SECURITIES AND EXCHANGE COMMISSION

Washington, D.C. 20549

 

 

FORM 8-K

 

 

CURRENT REPORT

Pursuant to Section 13 or 15(d)

of the Securities Exchange Act of 1934

Date of Report (Date of earliest event reported): February 23, 2018

 

 

Xcerra Corporation

(Exact name of registrant as specified in its charter)

 

 

 

Massachusetts   000-10761   04-2594045

(State or other jurisdiction

of incorporation)

 

(Commission

File Number)

 

(IRS Employer

Identification No.)

825 University Avenue

Norwood, MA 02062

(Address of principal executive offices, including zip code)

Registrant’s telephone number, including area code: (781) 461-1000

 

 

Check the appropriate box below if the Form 8-K filing is intended to simultaneously satisfy the filing obligation of the registrant under any of the following provisions:

 

Written communications pursuant to Rule 425 under the Securities Act (17 CFR 230.425)

 

Soliciting material pursuant to Rule 14a-12 under the Exchange Act (17 CFR 240.14a-12)

 

Pre-commencement communications pursuant to Rule 14d-2(b) under the Exchange Act (17 CFR 240.14d-2(b))

 

Pre-commencement communications pursuant to Rule 13e-4(c) under the Exchange Act (17 CFR 240.13e-4(c))

Indicate by check mark whether the registrant is an emerging growth company as defined in Rule 405 of the Securities Act of 1933 (§230.405 of this chapter) or Rule 12b-2 of the Securities Exchange Act of 1934 (§240.12b-2 of this chapter).

Emerging growth company  ☐

If an emerging growth company, indicate by check mark if the registrant has elected not to use the extended transition period for complying with any new or revised financial accounting standards provided pursuant to Section 13(a) of the Exchange Act.  ☐

 

 

 


Item 7.01. Regulation FD Disclosure.

On February 23, 2018, at 8:30 a.m.

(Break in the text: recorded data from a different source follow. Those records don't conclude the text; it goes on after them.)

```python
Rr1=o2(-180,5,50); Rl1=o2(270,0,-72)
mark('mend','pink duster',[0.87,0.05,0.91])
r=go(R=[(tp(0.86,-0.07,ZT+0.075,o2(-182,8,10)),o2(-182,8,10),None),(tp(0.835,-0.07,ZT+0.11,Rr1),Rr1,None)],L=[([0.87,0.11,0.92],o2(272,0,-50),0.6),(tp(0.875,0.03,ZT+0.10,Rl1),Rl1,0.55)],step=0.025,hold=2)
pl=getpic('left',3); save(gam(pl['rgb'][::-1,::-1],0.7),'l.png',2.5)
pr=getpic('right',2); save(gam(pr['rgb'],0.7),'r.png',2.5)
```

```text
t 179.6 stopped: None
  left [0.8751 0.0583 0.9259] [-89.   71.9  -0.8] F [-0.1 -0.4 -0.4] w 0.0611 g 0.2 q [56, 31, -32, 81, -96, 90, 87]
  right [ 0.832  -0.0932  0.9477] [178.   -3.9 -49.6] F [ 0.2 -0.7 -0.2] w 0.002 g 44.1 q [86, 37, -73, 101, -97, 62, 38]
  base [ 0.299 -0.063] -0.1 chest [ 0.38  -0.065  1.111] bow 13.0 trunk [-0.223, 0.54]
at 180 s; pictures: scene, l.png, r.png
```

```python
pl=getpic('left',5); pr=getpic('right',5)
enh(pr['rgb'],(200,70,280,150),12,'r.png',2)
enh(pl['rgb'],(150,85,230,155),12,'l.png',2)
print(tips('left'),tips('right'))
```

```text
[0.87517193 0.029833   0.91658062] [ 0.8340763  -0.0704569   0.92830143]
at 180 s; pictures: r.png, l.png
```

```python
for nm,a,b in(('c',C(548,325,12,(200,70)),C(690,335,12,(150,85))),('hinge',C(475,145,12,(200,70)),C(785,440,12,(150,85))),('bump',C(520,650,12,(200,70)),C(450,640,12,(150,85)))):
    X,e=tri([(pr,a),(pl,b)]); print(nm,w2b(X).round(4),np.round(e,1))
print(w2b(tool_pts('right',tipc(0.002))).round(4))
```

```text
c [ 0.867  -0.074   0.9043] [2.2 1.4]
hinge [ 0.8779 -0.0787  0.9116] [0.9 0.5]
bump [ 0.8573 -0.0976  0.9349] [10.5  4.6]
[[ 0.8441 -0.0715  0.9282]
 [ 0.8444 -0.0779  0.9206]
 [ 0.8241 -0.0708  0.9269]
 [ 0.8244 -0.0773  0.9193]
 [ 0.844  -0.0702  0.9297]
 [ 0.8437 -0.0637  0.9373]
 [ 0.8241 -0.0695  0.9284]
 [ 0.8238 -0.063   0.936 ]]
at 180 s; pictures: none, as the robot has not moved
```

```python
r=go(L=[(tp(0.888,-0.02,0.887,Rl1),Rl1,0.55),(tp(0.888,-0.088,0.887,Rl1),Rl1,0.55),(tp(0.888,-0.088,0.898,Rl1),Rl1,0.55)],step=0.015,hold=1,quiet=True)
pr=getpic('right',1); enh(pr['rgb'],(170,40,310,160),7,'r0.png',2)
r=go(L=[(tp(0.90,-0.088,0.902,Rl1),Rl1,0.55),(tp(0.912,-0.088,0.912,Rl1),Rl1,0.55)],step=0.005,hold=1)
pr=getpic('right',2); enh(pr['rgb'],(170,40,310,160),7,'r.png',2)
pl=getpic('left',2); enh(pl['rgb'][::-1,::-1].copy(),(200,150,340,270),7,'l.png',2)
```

Eastern Time, Xcerra Corporation (the “Company”) will host a conference call to discuss its financial results for its second fiscal quarter ended January 31, 2018. In connection therewith, the Company is providing an investor presentation furnished as Exhibit 99.1 to this Current Report on Form 8-K.

The information contained in this Current Report on Form 8-K (including in Exhibit 99.1) shall not be deemed “filed” for purposes of Section 18 of the Securities Exchange Act of 1934 (the “Exchange Act”) or otherwise subject to the liabilities of that section, nor shall it be deemed incorporated by reference in any filing under the Securities Act of 1933 or the Exchange Act, except as expressly set forth by specific reference in such a filing. The information contained in this Current Report on Form 8-K (including in Exhibit 99.1) shall not be deemed an admission as to the materiality of any information in this Current Report on Form 8-K that is required to be disclosed solely to satisfy the requirements of Regulation FD.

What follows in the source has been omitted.